A special kind of teamwork and visits by clinicians to patients’ homes is helping to keep those with chronic lung problems out of the hospital.

Editorial Staff
Communications & Public Relations Team


A special kind of teamwork and visits by clinicians to patients’ homes is helping to keep those with chronic lung problems out of the hospital.

Nurse Practitioner D. Richard Allison helps patient Neng Vue learn how to operate his oxygen canister so he can still get out to his backyard vegetable garden.

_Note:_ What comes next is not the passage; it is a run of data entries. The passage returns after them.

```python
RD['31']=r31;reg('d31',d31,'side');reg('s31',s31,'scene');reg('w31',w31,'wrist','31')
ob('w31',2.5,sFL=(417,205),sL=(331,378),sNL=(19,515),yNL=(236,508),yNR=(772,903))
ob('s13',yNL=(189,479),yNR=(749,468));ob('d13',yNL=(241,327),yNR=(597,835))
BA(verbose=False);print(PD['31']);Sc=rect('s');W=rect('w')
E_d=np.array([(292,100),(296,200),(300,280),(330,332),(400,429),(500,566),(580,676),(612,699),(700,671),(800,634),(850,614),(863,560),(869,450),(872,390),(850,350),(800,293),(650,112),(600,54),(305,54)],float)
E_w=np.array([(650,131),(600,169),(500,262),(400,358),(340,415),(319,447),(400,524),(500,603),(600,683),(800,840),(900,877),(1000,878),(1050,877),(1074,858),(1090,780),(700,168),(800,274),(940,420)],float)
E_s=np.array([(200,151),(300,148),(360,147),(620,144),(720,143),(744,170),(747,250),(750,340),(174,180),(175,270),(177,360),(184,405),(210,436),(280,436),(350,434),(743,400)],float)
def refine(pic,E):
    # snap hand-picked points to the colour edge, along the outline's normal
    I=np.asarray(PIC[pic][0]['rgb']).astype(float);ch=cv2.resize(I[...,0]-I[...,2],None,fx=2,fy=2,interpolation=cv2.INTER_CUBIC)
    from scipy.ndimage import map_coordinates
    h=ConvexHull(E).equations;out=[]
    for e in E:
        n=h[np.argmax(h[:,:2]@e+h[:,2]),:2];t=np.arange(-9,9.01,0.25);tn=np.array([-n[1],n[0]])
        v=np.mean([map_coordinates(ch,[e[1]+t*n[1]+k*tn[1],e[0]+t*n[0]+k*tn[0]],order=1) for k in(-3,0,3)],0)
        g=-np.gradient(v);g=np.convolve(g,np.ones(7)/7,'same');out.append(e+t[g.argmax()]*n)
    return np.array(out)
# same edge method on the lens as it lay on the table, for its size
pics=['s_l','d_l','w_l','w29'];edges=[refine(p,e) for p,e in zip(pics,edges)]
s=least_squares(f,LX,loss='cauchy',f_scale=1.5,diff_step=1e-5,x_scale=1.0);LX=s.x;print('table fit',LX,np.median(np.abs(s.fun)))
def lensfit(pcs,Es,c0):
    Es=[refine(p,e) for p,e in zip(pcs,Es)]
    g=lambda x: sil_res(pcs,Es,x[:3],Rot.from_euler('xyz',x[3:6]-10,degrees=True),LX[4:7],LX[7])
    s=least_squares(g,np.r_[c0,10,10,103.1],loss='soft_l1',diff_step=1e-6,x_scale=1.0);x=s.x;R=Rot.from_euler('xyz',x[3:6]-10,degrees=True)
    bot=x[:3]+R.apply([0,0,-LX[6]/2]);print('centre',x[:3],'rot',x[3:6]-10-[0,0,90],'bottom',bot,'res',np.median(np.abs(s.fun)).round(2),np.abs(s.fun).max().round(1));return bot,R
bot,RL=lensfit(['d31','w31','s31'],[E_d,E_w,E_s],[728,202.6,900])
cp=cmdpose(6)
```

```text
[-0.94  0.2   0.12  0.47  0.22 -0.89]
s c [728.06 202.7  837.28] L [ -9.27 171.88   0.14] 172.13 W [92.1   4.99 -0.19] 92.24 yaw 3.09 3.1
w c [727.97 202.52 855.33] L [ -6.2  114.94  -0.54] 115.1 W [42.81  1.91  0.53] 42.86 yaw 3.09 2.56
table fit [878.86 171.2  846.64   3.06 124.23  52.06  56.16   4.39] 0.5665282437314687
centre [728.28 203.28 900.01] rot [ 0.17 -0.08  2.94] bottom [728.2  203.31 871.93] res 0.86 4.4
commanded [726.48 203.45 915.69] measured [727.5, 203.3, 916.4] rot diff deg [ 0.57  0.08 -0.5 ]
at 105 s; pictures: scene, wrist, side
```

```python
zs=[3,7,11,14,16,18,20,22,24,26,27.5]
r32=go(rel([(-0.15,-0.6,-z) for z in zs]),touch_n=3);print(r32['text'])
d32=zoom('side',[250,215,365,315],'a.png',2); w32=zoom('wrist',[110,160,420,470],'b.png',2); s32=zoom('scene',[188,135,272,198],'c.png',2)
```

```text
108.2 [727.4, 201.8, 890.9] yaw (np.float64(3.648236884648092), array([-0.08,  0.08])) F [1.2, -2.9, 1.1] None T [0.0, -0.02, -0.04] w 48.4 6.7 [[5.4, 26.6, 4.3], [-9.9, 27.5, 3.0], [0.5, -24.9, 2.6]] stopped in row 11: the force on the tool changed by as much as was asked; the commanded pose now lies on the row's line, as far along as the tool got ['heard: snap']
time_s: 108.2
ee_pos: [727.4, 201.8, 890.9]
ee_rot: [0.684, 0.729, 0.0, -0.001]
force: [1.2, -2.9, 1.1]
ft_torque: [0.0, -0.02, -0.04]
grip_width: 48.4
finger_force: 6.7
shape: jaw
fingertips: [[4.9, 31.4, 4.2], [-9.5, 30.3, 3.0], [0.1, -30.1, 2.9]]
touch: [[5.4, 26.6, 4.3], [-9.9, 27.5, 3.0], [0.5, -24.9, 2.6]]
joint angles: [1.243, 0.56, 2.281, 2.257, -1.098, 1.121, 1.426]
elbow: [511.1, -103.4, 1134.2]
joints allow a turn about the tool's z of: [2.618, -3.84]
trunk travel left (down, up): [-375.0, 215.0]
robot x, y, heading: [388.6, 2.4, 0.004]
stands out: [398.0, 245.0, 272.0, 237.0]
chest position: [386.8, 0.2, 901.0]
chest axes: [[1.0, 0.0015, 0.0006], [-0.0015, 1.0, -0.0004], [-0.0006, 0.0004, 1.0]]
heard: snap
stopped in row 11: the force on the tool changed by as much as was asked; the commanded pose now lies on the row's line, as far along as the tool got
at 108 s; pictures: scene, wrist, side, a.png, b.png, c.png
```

That’s no small task in Fresno County where one in five people have asthma and even more have chronic lung diseases. Exacerbated by air pollution levels that are among the highest in the country, emergency departments at Community Medical Centers’ hospitals and elsewhere see dozens of people daily in respiratory distress. Sometimes the home visits turn up easy fixes that make big differences, said D. Richard Allison, a nurse practioner with Community Regional Medical Center’s Chronic Lung Disease Program.
 

One women kept showing up for appointments short of breath with dangerously low oxygen levels, when the Allison and his team visited her home they realized she wasn’t using her oxygen tank. “The distributor had been dropping off tanks at her home for two years and she didn’t know how to use them,” Allison said. So the team taught her how and when to use her oxygen tank and put up a list of medications with pictures and easy-to-follow directions right where she sees it every day. Now she’s breathing easier.
 

Among the more than 400 patients helped so far by the Chronic Lung Disease Program, emergency department visits were reduced 79% and hospitalizations were reduced 65%, saving an estimated $1.17 million a year on hospital care. An estimated $35 million is spent in Fresno County annually on hospital costs for those with asthma, according to Central California Asthma Collaborative.

During home visits, staff tests pulmonary function, checks for proper inhaler and medication use and assesses psychosocial needs. “We also test the ambient air in their homes to look for asthma triggers,” such as pets, mold in a swamp cooler, or proximity to highways and dusty farm fields, said Pulmonologist Vipul Jain, associate professor with UCSF and medical director for the program. “It makes patients feel special that we came to their home.”
 

Sandra Beck, an asthma educator who is part of the home visits team said most home visits start with a quick tour and asking patients where they keep their medications. Then they start asking other casual questions. “We had one man with obstructive lung disease who was showing up in the emergency room every two weeks,” described Beck. “When we asked what his hobbies were, he said he liked to refinish furniture and we found he had been sanding and varnishing in a very small apartment. He also didn’t buy into the idea of taking asthma medication on the days when he wasn’t feeling sick.”
 

Having the man open his window more often, vacuum sawdust up immediately and teaching him that some medication actually helped prevent asthma attacks helped reduce his trips to the ER. Allison said often issues can be resolved by teaching and enlisting family members to oversee administering asthma prevention medications especially in immigrant families. “Sometimes it seems simple, but getting heating and air conditioning ducts cleaned or having them move out of a rental home with old drapes and carpeting is beyond many of our patients with limited incomes,” said Allison.
 

Right now the team, which also includes a social worker and often an interpreter, only has the time and resources to make home visits one day a week. Dr. Jain said he’s looking for additional funding to help more patients stay out of the hospital.